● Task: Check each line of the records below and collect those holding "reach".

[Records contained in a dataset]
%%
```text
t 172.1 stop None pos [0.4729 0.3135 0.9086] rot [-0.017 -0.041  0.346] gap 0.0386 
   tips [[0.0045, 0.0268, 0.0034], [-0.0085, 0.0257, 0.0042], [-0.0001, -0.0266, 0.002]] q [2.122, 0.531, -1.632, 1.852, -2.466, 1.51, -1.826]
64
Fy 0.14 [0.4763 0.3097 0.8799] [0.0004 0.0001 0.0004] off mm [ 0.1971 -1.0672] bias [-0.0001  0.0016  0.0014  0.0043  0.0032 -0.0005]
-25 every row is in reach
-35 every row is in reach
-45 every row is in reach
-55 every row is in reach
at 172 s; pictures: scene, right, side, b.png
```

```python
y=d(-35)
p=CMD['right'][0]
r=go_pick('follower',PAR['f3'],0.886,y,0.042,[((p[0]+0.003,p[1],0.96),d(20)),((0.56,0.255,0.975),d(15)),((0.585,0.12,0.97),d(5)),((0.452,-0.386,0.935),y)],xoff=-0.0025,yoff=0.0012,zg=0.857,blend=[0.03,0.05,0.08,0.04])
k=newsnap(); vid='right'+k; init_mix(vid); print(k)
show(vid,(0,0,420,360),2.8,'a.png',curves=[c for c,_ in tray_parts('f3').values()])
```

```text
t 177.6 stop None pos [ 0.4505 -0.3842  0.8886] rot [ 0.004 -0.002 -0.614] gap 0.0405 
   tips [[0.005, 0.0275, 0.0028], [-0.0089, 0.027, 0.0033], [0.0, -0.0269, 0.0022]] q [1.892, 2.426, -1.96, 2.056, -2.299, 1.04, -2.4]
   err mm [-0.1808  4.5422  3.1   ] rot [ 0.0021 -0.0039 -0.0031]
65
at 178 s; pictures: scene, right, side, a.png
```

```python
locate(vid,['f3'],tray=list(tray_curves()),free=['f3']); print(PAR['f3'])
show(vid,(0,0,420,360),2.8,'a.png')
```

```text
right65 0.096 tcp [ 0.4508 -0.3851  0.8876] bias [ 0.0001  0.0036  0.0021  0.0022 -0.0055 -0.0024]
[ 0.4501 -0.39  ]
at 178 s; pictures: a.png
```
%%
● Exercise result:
-25 every row is in reach
-35 every row is in reach
-45 every row is in reach
-55 every row is in reach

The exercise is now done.